Mitochondrial Disease - Statistics

Statistics

About 1 in 4,000 children in the United States will develop mitochondrial disease by the age of 10 years. Up to 4,000 children per year in the US are born with a type of mitochondrial disease. Because mitochondrial disorders contain many variations and subsets, some particular mitochondrial disorders are very rare.

Many diseases of aging are caused by defects in mitochondrial function. Since the mitochondria are responsible for processing oxygen and converting substances from the foods we eat into energy for essential cellular functions, if there are problems with the mitochondria, it can lead to many defects for adults. These include Type 2 diabetes, Parkinson's disease, atherosclerotic heart disease, stroke, Alzheimer's disease, and cancer. Many medicines can also injure the mitochondria.
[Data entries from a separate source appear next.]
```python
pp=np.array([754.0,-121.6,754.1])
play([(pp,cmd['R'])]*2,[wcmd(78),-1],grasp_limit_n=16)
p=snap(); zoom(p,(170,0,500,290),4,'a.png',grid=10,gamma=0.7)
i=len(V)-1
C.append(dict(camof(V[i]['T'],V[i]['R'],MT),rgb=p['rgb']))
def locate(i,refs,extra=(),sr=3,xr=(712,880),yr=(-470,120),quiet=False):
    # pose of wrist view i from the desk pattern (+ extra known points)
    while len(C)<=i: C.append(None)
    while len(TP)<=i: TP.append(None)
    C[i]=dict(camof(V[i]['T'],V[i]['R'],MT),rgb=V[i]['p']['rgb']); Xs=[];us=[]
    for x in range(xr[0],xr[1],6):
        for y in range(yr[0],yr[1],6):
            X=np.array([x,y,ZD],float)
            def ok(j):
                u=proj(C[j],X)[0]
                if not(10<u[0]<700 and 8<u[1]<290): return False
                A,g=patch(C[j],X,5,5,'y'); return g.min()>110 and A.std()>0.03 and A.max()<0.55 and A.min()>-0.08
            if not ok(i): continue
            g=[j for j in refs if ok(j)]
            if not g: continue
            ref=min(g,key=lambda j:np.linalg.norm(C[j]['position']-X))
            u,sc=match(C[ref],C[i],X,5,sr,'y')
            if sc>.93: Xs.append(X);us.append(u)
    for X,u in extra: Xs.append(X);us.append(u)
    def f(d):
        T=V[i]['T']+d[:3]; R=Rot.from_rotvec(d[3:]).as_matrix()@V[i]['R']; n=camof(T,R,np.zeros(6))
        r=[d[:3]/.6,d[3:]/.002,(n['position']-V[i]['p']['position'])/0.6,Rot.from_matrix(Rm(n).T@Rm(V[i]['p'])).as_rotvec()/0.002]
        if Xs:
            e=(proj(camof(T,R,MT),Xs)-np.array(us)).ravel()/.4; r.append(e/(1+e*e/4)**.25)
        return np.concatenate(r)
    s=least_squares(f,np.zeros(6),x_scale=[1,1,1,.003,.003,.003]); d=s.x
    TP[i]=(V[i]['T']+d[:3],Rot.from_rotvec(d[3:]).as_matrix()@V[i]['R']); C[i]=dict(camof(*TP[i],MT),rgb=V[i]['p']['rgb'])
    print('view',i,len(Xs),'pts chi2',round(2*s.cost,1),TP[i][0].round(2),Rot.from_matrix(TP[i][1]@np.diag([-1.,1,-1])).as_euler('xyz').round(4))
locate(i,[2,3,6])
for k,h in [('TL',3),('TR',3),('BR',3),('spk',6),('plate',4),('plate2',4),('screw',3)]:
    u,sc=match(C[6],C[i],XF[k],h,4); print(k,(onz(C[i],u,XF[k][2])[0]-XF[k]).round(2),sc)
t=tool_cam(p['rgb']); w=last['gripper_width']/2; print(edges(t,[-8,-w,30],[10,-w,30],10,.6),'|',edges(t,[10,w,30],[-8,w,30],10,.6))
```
"Inside the Cell" in Dr. Neal Barnard's Program for Reversing Diabetes, Rodale Press, 2007, pp. 22 – 27, which references the Feb 12, 2004 issue of the New England Journal of Medicine, an article by Yale University researchers. Dr. Barnard also references other studies in his explanation of how, in Type 2 diabetes, the mitochondria signaling process is interrupted by fats in body cells (intramyocellular lipids) which have not been properly treated. A study at Pennington Biomedical Research Center in Baton Rouge, LA (Diabetes 54, 2005 1926-33) showed that this in turn partially disables the genes that produce mitochondria.